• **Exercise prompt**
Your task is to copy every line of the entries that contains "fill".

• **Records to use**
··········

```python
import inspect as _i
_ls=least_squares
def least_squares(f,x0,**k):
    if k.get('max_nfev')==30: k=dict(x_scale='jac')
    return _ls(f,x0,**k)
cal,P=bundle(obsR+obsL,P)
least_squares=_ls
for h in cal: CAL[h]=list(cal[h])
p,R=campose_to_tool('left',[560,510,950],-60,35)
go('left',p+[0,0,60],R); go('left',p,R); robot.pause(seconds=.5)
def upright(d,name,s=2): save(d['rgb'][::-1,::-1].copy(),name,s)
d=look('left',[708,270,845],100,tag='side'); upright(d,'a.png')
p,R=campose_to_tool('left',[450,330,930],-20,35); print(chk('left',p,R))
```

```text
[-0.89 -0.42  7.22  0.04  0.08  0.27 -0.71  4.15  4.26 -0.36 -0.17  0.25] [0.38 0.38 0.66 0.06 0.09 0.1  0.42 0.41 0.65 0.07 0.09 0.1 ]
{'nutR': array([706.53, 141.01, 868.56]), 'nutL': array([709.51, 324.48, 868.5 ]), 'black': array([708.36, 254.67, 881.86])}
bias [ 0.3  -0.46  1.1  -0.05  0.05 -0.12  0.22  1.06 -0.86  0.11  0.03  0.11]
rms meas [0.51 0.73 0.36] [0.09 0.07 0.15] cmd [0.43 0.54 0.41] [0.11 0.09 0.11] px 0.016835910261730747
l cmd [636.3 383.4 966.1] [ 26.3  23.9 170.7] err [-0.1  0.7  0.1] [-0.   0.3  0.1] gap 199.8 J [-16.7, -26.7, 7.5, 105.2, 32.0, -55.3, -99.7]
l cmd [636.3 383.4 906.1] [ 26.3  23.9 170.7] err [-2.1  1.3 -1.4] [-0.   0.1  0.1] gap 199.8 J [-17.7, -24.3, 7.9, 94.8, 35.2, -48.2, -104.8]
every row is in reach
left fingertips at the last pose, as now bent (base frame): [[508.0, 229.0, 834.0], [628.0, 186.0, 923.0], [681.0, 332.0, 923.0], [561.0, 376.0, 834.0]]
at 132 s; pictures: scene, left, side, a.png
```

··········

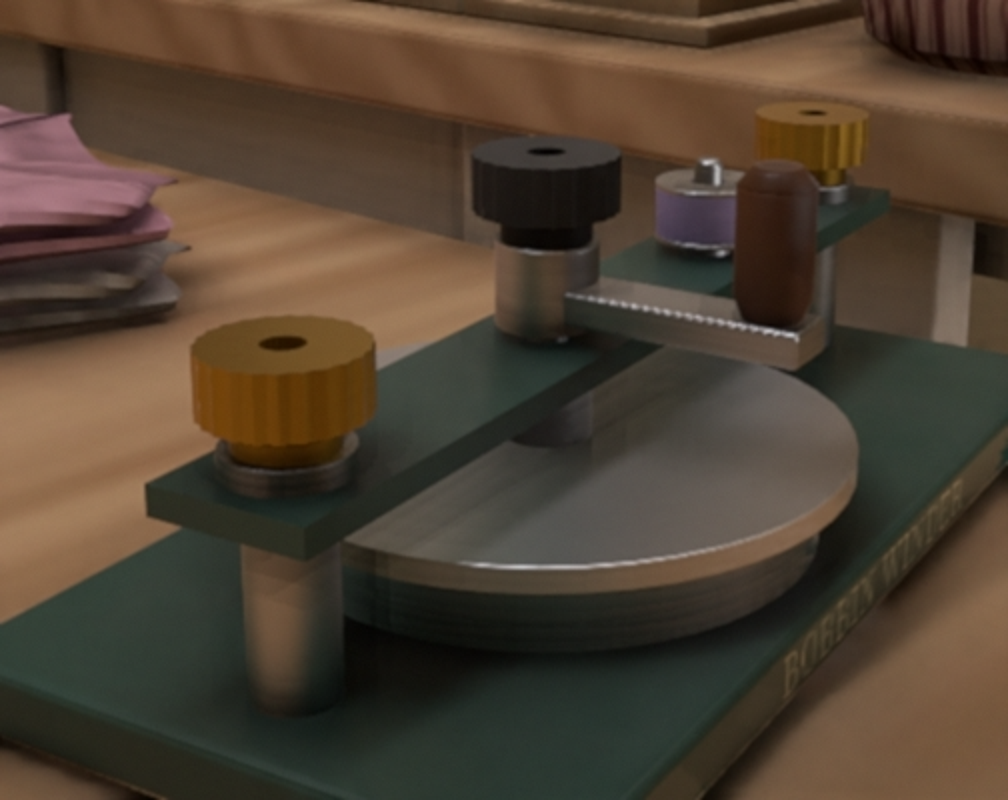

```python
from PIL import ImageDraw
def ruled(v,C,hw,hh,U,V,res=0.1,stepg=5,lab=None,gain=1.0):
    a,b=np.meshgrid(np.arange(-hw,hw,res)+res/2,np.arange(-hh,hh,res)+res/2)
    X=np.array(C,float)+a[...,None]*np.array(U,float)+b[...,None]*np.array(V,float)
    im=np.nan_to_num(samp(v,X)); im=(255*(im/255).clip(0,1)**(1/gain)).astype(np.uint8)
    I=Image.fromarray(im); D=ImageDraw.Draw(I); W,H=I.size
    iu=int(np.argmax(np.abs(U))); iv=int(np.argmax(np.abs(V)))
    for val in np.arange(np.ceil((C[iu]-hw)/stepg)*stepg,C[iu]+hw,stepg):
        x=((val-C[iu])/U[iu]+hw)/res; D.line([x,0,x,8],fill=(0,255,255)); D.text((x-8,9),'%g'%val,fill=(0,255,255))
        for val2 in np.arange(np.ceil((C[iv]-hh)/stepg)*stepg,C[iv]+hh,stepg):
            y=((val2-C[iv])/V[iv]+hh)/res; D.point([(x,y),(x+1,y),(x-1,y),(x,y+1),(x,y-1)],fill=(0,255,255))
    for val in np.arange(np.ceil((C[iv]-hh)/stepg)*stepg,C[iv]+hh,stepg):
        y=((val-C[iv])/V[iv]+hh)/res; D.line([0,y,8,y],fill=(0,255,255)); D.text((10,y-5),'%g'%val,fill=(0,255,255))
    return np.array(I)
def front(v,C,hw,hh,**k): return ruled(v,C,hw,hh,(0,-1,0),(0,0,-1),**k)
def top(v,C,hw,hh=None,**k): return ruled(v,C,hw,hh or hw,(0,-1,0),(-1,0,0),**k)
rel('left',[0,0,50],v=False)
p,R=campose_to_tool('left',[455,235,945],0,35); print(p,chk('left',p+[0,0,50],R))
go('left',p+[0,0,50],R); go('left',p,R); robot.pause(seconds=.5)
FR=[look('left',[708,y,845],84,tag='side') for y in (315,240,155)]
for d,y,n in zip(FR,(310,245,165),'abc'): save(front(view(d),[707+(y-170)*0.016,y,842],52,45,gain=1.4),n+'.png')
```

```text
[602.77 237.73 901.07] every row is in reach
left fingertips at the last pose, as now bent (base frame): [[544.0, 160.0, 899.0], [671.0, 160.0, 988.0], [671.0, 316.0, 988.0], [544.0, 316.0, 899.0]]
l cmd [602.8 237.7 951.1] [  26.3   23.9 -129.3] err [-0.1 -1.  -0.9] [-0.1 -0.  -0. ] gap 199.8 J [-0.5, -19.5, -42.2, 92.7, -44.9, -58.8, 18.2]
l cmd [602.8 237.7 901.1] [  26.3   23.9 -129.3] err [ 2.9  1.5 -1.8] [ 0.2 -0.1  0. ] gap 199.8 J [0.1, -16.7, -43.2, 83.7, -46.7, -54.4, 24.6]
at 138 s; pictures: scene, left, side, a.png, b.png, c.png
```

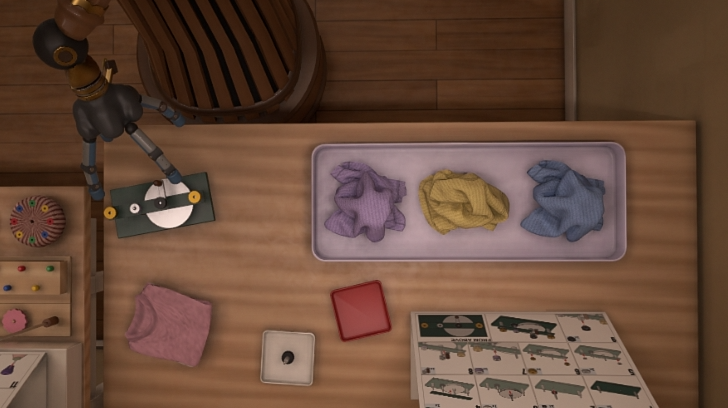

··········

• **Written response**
        x=((val-C[iu])/U[iu]+hw)/res; D.line([x,0,x,8],fill=(0,255,255)); D.text((x-8,9),'%g'%val,fill=(0,255,255))
            y=((val2-C[iv])/V[iv]+hh)/res; D.point([(x,y),(x+1,y),(x-1,y),(x,y+1),(x,y-1)],fill=(0,255,255))
        y=((val-C[iv])/V[iv]+hh)/res; D.line([0,y,8,y],fill=(0,255,255)); D.text((10,y-5),'%g'%val,fill=(0,255,255))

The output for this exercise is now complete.